Он не заметил, когда они пересекли границу, потому что ничего не произошло, вагон скользил по рельсам до того момента, когда поезд начал тормозить, затем терять скорость, он лишь подпрыгивал, словно в какой-то момент рельсы исчезли, и поезду пришлось пробираться по какой-то неровной местности, это был тот самый момент, когда международный экспресс внезапно и явно превращается в пригородный; затем они прибыли на первое место, где поезд остановился, но остановился так, словно остановился окончательно, навсегда, перед почти совершенно пустым вокзалом, где слонялось несколько человек в форме, но они тут же направились к поезду и сели, тогда как остальные — явно австрийские железнодорожники в форме — вышли, двери купе с грохотом открылись и закрылись, послышался топот ног, несколько человек в форме затопали по коридору, должно быть, это Венгрия, подумал он, быстро ища свою шляпу.
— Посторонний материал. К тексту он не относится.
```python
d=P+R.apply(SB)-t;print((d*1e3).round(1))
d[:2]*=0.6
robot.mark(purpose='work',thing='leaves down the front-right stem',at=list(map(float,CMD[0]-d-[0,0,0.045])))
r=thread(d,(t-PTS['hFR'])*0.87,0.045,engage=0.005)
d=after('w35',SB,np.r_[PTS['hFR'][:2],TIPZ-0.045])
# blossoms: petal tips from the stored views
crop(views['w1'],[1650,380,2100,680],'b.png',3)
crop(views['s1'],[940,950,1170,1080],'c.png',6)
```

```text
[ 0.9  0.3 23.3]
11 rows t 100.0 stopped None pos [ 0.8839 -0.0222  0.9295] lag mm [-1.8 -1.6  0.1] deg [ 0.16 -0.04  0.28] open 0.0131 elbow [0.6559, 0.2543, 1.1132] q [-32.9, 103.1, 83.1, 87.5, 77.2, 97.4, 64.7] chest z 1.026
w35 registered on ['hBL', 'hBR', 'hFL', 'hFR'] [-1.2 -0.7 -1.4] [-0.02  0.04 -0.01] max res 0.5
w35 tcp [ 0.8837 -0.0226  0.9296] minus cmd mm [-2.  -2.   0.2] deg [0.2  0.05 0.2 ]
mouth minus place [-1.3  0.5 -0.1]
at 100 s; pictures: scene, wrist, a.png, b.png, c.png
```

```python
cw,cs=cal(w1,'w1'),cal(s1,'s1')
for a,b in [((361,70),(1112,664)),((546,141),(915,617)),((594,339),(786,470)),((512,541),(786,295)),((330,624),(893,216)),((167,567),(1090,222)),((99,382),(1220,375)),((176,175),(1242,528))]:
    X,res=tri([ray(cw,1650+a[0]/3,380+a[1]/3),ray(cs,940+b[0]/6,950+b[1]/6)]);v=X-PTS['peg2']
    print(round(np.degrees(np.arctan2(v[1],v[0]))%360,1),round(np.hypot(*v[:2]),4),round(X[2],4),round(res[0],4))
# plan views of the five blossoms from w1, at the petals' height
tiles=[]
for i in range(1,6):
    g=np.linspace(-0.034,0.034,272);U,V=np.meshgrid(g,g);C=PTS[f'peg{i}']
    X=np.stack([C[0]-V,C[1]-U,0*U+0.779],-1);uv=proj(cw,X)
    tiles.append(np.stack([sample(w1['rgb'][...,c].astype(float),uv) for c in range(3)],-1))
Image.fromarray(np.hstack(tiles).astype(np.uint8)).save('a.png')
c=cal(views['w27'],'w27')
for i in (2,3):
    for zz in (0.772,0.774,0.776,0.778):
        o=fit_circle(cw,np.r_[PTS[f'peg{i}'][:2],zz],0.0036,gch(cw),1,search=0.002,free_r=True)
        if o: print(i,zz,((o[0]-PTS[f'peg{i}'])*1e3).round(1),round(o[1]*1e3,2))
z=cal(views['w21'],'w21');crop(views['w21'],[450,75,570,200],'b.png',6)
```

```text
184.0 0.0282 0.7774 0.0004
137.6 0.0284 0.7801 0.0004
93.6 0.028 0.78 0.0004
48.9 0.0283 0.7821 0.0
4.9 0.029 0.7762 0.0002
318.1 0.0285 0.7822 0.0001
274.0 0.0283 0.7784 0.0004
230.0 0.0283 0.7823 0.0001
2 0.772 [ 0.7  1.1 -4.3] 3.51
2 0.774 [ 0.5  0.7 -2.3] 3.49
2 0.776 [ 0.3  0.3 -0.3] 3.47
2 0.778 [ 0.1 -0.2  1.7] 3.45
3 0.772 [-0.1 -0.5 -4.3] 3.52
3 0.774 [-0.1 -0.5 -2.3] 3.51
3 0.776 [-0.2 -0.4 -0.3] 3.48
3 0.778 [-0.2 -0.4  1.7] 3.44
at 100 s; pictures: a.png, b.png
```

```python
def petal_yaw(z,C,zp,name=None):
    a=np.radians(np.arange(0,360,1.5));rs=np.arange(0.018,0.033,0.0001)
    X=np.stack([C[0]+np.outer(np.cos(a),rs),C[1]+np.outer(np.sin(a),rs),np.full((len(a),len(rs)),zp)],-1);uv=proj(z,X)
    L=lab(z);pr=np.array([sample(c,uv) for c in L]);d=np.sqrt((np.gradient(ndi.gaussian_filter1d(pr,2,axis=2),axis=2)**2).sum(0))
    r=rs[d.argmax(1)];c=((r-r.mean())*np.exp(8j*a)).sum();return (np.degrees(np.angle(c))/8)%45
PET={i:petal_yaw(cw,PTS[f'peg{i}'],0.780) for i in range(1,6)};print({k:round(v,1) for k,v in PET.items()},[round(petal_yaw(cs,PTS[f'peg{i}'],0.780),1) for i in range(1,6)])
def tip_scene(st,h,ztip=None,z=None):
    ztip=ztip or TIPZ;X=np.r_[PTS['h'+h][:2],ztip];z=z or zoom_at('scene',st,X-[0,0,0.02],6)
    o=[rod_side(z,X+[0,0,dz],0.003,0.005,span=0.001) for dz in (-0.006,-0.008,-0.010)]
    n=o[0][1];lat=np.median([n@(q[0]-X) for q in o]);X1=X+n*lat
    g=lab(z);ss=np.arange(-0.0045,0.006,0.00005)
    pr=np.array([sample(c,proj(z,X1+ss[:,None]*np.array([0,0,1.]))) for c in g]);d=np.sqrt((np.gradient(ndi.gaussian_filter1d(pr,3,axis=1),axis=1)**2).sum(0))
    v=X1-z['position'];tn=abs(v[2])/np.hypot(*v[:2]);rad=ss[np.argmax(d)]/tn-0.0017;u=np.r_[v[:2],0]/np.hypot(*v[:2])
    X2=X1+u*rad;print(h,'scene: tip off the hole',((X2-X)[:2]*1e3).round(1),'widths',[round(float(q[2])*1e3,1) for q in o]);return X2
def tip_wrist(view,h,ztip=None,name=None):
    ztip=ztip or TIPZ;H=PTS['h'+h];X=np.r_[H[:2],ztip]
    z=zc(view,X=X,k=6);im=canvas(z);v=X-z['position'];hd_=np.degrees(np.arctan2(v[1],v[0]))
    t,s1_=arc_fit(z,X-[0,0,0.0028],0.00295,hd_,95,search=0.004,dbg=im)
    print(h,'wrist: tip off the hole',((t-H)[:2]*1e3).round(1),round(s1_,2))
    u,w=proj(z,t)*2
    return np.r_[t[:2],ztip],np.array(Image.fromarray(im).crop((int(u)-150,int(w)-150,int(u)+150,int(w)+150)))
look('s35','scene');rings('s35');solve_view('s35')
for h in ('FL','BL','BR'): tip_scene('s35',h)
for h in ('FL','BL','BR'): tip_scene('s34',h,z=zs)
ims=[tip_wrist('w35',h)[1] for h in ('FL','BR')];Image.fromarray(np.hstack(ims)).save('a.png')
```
и, обменяв его на тот, который ему дали, его желудок сжимался в судорогах, он дрожащими руками искал свой паспорт, но затем просто продолжал сжимать его, потому что некоторое время никто не появлялся в двери купе, он слышал только глухие шаги, когда двери купе открывались и закрывались, затем глухие звуки приближались, и, наконец, дверь в его купе открылась, человек в форме оглядел его с ног до головы, затем поднял взгляд на багажную полку, он подпер дверь открытой ногой, потому что тем временем поезд снова тронулся, и движение поезда все время заставляло дверь закрываться, он подпер ее ногой и даже прислонился к ней спиной, и он спросил: Deutsch? нет, пассажир сглотнул, я венгр, и он сказал всё это по-венгерски, в этот момент таможенник — как подумал барон, он мог быть именно таким — бросил на него явно удивлённый взгляд, ну, венгр, он перевернул слово, на что барон был бы более чем рад взять это заявление обратно, но было слишком поздно, таможенник вытер жирный блестящий лоб и перевернул страницы паспорта барона, точнее, он не перевернул страницы, а начал листать их одной рукой, однако он даже не смотрел на паспорт, потому что смотрел на него, на явно нервничающего барона, сидящего в пальто, в своей странной широкополой шляпе, и с чемоданом над головой, ну, но это не венгерский паспорт, сказал он, ну нет, как само собой разумеется, барон ответил, едва слышно, я не слышу, что вы говорите, таможенник крикнул ему, ну, как само собой разумеется, нет, потому что я гражданин Аргентины, — произнёс барон чуть громче, — о, разумеется, Аргентина , — саркастически сказал таможенник и снова начал смотреть на паспорт, перелистывая страницы, он нашёл страницу, на которой явно была виза, что потребовало от него некоторого внимания, он просмотрел её, теперь уже с разных сторон, склонив голову набок, затем вынул из пакета, висевшего на шее, большую марку, улыбнулся пассажиру, разгладил один из бортов пакета и с силой прижал марку к паспорту, ну тогда — таможенник снова захлопнул паспорт, и он начал бить им по другой ладони, ну тогда, — повторил он, но на какое-то время не продолжил свою мысль, просто посмотрел на него, и вдруг его дёсны заблестели, так что теперь, может быть, вы тот знаменитый человек, о котором я сегодня читал в «Бликке» , не так ли? — он вдруг перешёл с официального тона на гражданский.